- First tankōbon volume cover

私以外人類全員百合 (Watashi Igai Jinrui Zenin Yuri)
- Genre: Romance; Sci-fi; Yuri;
- Written by: Hiroki Haruse
- Published by: Kadokawa Shoten
- English publisher: NA: Yen Press;
- Magazine: Shōnen Ace Plus
- Original run: December 26, 2018 – June 5, 2020
- Volumes: 2 (List of volumes)

= The Whole of Humanity Has Gone Yuri Except for Me =

Japanese manga series

The Whole of Humanity Has Gone Yuri Except for Me (私以外人類全員百合, Watashi Igai Jinrui Zenin Yuri) is a Japanese yuri manga written and illustrated by Hiroki Haruse. It was serialized online in Kadokawa Shoten's Shōnen Ace Plus from December 2018 to June 2020, and licensed in English by Yen Press.

==Synopsis==
The series follows Marika Urūno, a normal girl living a normal life until she one day finds herself in a parallel reality where only women exist. While trying to find a way back to her own reality Marika enlists the help of her classmate Lily Kazami, and comes to learn about the differences in what people consider to be normal.

==Publication==
Written and illustrated by Hiroki Haruse, The Whole of Humanity Has Gone Yuri Except for Me was serialized online in Kadokawa Shoten's Shōnen Ace Plus from December 26, 2018, to June 5, 2020. The series was collected in two tankōbon volumes.
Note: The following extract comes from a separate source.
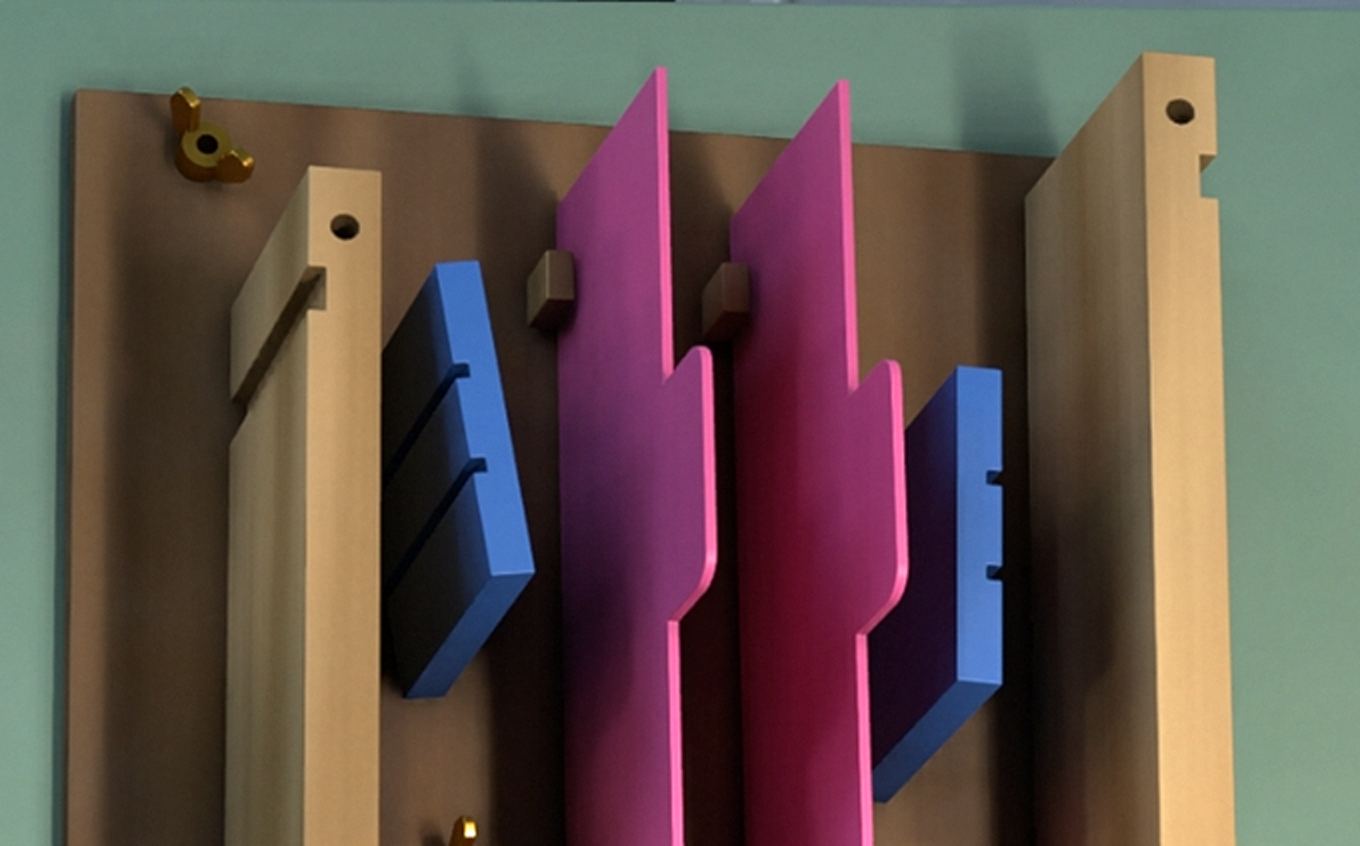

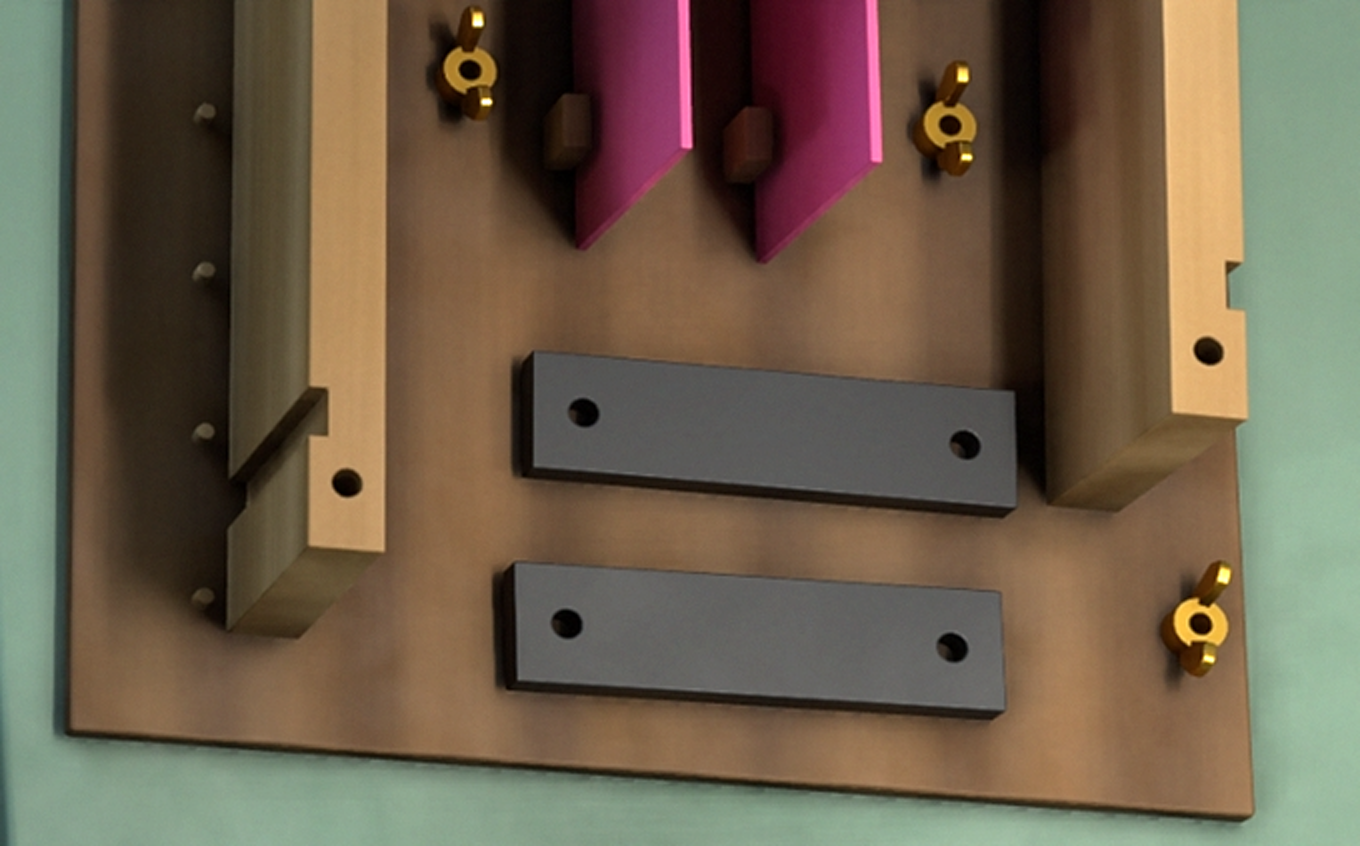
The series was licensed for an English release in North America by Yen Press, who collected both volumes into a single omnibus.

| No. | Original release date | Original ISBN | English release date | English ISBN |
|---|---|---|---|---|
| 1 | June 25, 2019 | 978-4041083543 | July 20, 2021 | 9781975322489 |
| 2 | June 26, 2020 | 978-4041090435 | July 20, 2021 | 9781975322489 |

==Reception==
Cartoon Cipher of Anime News Network gave The Whole of Humanity Has Gone Yuri Except for Me an overall B− rating, praising Hiroki Haruse's art, though noting that "while the artwork is gorgeous and the character interactions between the leads start out believable, the story is too loaded with ideas and revelations to really appreciate them." Erica Friedman of Yuricon gave the series an overall 7 out of 10, commenting that "I would say that I enjoyed and eyerolled this self-contained 2-in-1 volume in equal measure. I’m ready for “being shocked at the concept of going out on a date” to drop out of manga for anyone over 12 or so, and, as this manga ran on Kadokawa's Shounen Ace plus service, I'm willing to let it go here."